Unlock stock picks and a broker-level newsfeed that powers Wall Street. Upgrade Now
Home Depot Just Raised Its Dividend by The Lowest Amount In 15 Years. Here's Why the Dow Jones Dividend Stock Is Still Worth Buying Now.

In This Article:

Home Depot (NYSE: HD) stock popped 2.8% on Tuesday despite reporting weak fiscal 2024 results and fiscal 2025 guidance.

In addition to its results, Home Depot announced a mere 2.2% dividend raise, which was the smallest increase since the home improvement company began raising its payout in 2010.

Here's why the Dow Jones Industrial Average component is still worth buying despite what is likely to be another sluggish year of earnings growth.

A person smiling while looking at color samples in a store.
Image source: Getty Images.

Slowing dividend growth

Over the last 15 years, Home Depot grew its dividend and earnings at a torrid rate. Its stock price reflected that growth.

HD Chart
HD data by YCharts

Even as Home Depot's earnings growth slowed in the last few years, it still made sizable dividend raises. In 2024, Home Depot raised its dividend by 7.7%. It boosted its payout by 10% in 2023, 15.2% in 2022, 10% in 2021, and 10.3% in 2020.

Needless to say, investors had grown accustomed to substantial dividend increases from Home Depot. So, the latest increase of 2.2% marked a noticeable step change. It embodied the extent of Home Depot's downturn, which has been dragging on for years.

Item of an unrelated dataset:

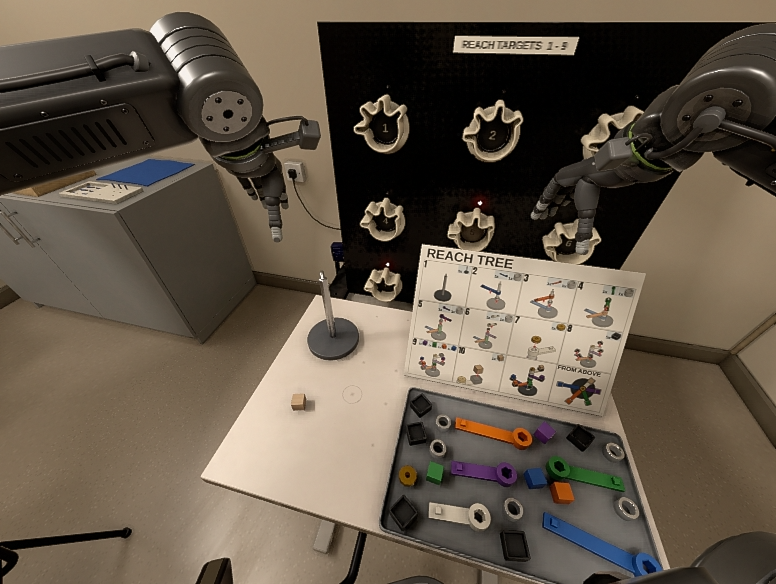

Home Depot's lack of earnings growth in recent years and dividend increases caused its payout ratio to balloon to 60%. That's still a healthy level for an industry leader, but it's far higher than Home Depot's average over the last 15 years.

HD Payout Ratio Chart
HD Payout Ratio data by YCharts

In this vein, it was probably best that the company made a small dividend raise to ensure the dividend expense didn't become too much to manage. By keeping the payout ratio reasonable, Home Depot can grow the dividend at the same rate as earnings. For example, if Home Depot recovers and grows earnings by 10%, it can boost the dividend by 10% without increasing its payout ratio.

Weak expectations

If you've tuned into Home Depot earnings calls, chances are you are familiar with the candid delivery of Home Depot's management team. Home Depot tends to give a straightforward perspective on the current state of the business and near-term outlook -- with few theatrics or inflated promises.

Home Depot is guiding for just 2.8% total sales growth in fiscal 2025 and 1% comparable 52-week sales growth (fiscal 2024 had an extra week). Diluted earnings per share (EPS) is expected to fall 3%, while adjusted diluted EPS is expected to be down 2%.

For context, Home Depot earned $14.91 in fiscal 2024 diluted EPS, and $15.24 in adjusted diluted EPS. In fiscal 2023, it earned $15.11 in diluted EPS and in fiscal 2022, it earned $16.69 in diluted EPS compared to $15.53 in fiscal 2021. This means that fiscal 2025 earnings are expected to be lower than results from four years ago. Granted, the pandemic brought forward demand and caused an unsustainable spike in earnings. Still, Home Depot is going on year four of earnings going nowhere, which is concerning for investors who thought the company would have turned things around by now.